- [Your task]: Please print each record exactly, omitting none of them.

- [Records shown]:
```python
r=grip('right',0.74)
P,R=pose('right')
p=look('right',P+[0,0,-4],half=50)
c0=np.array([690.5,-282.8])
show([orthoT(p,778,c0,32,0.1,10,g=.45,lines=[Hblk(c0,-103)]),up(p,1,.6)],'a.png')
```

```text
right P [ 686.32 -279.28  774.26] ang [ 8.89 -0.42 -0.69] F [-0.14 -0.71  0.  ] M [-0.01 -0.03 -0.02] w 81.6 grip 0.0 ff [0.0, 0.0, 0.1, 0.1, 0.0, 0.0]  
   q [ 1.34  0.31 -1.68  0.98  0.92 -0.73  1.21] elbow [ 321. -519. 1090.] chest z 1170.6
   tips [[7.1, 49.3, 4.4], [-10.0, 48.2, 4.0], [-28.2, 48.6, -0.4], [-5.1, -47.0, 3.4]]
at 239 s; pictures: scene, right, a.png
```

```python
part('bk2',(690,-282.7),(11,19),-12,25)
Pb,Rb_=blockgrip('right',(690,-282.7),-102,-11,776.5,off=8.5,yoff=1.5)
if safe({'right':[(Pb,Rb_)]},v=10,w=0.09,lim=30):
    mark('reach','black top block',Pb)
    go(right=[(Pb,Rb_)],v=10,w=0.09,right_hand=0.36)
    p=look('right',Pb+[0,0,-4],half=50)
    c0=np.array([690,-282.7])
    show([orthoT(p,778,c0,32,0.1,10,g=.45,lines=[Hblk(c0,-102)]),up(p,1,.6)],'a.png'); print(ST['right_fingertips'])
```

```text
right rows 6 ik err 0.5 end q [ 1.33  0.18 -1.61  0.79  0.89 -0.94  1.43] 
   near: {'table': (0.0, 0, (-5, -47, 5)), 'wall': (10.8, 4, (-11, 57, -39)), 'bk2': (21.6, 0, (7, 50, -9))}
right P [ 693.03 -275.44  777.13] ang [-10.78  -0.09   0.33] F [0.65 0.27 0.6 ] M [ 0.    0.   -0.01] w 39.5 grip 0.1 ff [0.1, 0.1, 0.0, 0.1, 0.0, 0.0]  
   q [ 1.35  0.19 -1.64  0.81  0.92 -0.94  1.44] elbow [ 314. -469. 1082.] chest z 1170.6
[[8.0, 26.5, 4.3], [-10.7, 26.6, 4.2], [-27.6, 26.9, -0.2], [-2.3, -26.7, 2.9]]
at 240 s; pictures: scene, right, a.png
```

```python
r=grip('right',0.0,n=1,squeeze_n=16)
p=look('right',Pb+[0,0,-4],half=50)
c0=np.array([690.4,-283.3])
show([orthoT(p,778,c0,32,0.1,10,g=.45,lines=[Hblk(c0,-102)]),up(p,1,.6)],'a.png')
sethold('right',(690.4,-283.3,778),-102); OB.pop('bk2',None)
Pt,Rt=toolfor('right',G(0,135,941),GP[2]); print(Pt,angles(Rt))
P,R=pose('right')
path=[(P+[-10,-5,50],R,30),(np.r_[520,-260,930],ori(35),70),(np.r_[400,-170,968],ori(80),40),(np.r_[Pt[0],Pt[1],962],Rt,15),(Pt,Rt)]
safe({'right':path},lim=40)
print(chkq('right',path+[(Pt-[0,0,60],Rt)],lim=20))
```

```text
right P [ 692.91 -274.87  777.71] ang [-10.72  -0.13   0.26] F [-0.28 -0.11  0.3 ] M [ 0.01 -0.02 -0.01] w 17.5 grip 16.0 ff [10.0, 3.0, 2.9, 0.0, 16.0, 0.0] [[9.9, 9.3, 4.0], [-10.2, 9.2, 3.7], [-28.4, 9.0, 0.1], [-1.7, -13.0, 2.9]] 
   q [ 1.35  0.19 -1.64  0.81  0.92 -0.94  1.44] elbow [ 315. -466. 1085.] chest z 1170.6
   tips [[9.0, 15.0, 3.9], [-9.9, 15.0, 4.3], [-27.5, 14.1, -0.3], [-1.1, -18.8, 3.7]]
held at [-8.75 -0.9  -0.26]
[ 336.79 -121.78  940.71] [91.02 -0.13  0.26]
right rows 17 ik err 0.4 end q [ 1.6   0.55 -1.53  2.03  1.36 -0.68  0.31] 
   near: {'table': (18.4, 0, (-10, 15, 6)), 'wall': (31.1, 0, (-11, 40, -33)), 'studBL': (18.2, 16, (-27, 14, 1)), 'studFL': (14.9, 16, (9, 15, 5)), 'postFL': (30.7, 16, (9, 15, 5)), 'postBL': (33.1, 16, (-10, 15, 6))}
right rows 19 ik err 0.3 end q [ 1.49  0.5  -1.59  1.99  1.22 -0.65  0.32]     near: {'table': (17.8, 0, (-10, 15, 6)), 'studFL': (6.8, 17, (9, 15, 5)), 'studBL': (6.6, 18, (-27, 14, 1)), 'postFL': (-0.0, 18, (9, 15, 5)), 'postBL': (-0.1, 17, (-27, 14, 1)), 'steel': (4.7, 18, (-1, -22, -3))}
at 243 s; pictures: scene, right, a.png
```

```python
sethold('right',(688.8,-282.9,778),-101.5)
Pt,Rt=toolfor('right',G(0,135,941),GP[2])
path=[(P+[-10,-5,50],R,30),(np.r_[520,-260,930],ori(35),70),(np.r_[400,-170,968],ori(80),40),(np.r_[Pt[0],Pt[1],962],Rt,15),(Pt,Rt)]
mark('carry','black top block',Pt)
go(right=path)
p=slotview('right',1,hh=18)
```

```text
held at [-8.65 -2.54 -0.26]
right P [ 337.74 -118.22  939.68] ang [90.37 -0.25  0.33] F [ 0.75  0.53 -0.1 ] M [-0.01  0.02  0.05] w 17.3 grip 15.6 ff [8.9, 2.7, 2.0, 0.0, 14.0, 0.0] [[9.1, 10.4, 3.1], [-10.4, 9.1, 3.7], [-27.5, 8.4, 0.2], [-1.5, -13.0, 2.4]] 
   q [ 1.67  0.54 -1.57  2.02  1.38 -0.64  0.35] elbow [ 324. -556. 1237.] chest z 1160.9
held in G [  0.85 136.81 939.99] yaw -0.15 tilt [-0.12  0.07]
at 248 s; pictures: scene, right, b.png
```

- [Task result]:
```python
r=grip('right',0.74)
P,R=pose('right')
p=look('right',P+[0,0,-4],half=50)
c0=np.array([690.5,-282.8])
show([orthoT(p,778,c0,32,0.1,10,g=.45,lines=[Hblk(c0,-103)]),up(p,1,.6)],'a.png')
```

```text
right P [ 686.32 -279.28  774.26] ang [ 8.89 -0.42 -0.69] F [-0.14 -0.71  0.  ] M [-0.01 -0.03 -0.02] w 81.6 grip 0.0 ff [0.0, 0.0, 0.1, 0.1, 0.0, 0.0]  
   q [ 1.34  0.31 -1.68  0.98  0.92 -0.73  1.21] elbow [ 321. -519. 1090.] chest z 1170.6
   tips [[7.1, 49.3, 4.4], [-10.0, 48.2, 4.0], [-28.2, 48.6, -0.4], [-5.1, -47.0, 3.4]]
at 239 s; pictures: scene, right, a.png
```

```python
part('bk2',(690,-282.7),(11,19),-12,25)
Pb,Rb_=blockgrip('right',(690,-282.7),-102,-11,776.5,off=8.5,yoff=1.5)
if safe({'right':[(Pb,Rb_)]},v=10,w=0.09,lim=30):
    mark('reach','black top block',Pb)
    go(right=[(Pb,Rb_)],v=10,w=0.09,right_hand=0.36)
    p=look('right',Pb+[0,0,-4],half=50)
    c0=np.array([690,-282.7])
    show([orthoT(p,778,c0,32,0.1,10,g=.45,lines=[Hblk(c0,-102)]),up(p,1,.6)],'a.png'); print(ST['right_fingertips'])
```

```text
right rows 6 ik err 0.5 end q [ 1.33  0.18 -1.61  0.79  0.89 -0.94  1.43] 
   near: {'table': (0.0, 0, (-5, -47, 5)), 'wall': (10.8, 4, (-11, 57, -39)), 'bk2': (21.6, 0, (7, 50, -9))}
right P [ 693.03 -275.44  777.13] ang [-10.78  -0.09   0.33] F [0.65 0.27 0.6 ] M [ 0.    0.   -0.01] w 39.5 grip 0.1 ff [0.1, 0.1, 0.0, 0.1, 0.0, 0.0]  
   q [ 1.35  0.19 -1.64  0.81  0.92 -0.94  1.44] elbow [ 314. -469. 1082.] chest z 1170.6
[[8.0, 26.5, 4.3], [-10.7, 26.6, 4.2], [-27.6, 26.9, -0.2], [-2.3, -26.7, 2.9]]
at 240 s; pictures: scene, right, a.png
```

```python
r=grip('right',0.0,n=1,squeeze_n=16)
p=look('right',Pb+[0,0,-4],half=50)
c0=np.array([690.4,-283.3])
show([orthoT(p,778,c0,32,0.1,10,g=.45,lines=[Hblk(c0,-102)]),up(p,1,.6)],'a.png')
sethold('right',(690.4,-283.3,778),-102); OB.pop('bk2',None)
Pt,Rt=toolfor('right',G(0,135,941),GP[2]); print(Pt,angles(Rt))
P,R=pose('right')
path=[(P+[-10,-5,50],R,30),(np.r_[520,-260,930],ori(35),70),(np.r_[400,-170,968],ori(80),40),(np.r_[Pt[0],Pt[1],962],Rt,15),(Pt,Rt)]
safe({'right':path},lim=40)
print(chkq('right',path+[(Pt-[0,0,60],Rt)],lim=20))
```

```text
right P [ 692.91 -274.87  777.71] ang [-10.72  -0.13   0.26] F [-0.28 -0.11  0.3 ] M [ 0.01 -0.02 -0.01] w 17.5 grip 16.0 ff [10.0, 3.0, 2.9, 0.0, 16.0, 0.0] [[9.9, 9.3, 4.0], [-10.2, 9.2, 3.7], [-28.4, 9.0, 0.1], [-1.7, -13.0, 2.9]] 
   q [ 1.35  0.19 -1.64  0.81  0.92 -0.94  1.44] elbow [ 315. -466. 1085.] chest z 1170.6
   tips [[9.0, 15.0, 3.9], [-9.9, 15.0, 4.3], [-27.5, 14.1, -0.3], [-1.1, -18.8, 3.7]]
held at [-8.75 -0.9  -0.26]
[ 336.79 -121.78  940.71] [91.02 -0.13  0.26]
right rows 17 ik err 0.4 end q [ 1.6   0.55 -1.53  2.03  1.36 -0.68  0.31] 
   near: {'table': (18.4, 0, (-10, 15, 6)), 'wall': (31.1, 0, (-11, 40, -33)), 'studBL': (18.2, 16, (-27, 14, 1)), 'studFL': (14.9, 16, (9, 15, 5)), 'postFL': (30.7, 16, (9, 15, 5)), 'postBL': (33.1, 16, (-10, 15, 6))}
right rows 19 ik err 0.3 end q [ 1.49  0.5  -1.59  1.99  1.22 -0.65  0.32]     near: {'table': (17.8, 0, (-10, 15, 6)), 'studFL': (6.8, 17, (9, 15, 5)), 'studBL': (6.6, 18, (-27, 14, 1)), 'postFL': (-0.0, 18, (9, 15, 5)), 'postBL': (-0.1, 17, (-27, 14, 1)), 'steel': (4.7, 18, (-1, -22, -3))}
at 243 s; pictures: scene, right, a.png
```

```python
sethold('right',(688.8,-282.9,778),-101.5)
Pt,Rt=toolfor('right',G(0,135,941),GP[2])
path=[(P+[-10,-5,50],R,30),(np.r_[520,-260,930],ori(35),70),(np.r_[400,-170,968],ori(80),40),(np.r_[Pt[0],Pt[1],962],Rt,15),(Pt,Rt)]
mark('carry','black top block',Pt)
go(right=path)
p=slotview('right',1,hh=18)
```

```text
held at [-8.65 -2.54 -0.26]
right P [ 337.74 -118.22  939.68] ang [90.37 -0.25  0.33] F [ 0.75  0.53 -0.1 ] M [-0.01  0.02  0.05] w 17.3 grip 15.6 ff [8.9, 2.7, 2.0, 0.0, 14.0, 0.0] [[9.1, 10.4, 3.1], [-10.4, 9.1, 3.7], [-27.5, 8.4, 0.2], [-1.5, -13.0, 2.4]] 
   q [ 1.67  0.54 -1.57  2.02  1.38 -0.64  0.35] elbow [ 324. -556. 1237.] chest z 1160.9
held in G [  0.85 136.81 939.99] yaw -0.15 tilt [-0.12  0.07]
at 248 s; pictures: scene, right, b.png
```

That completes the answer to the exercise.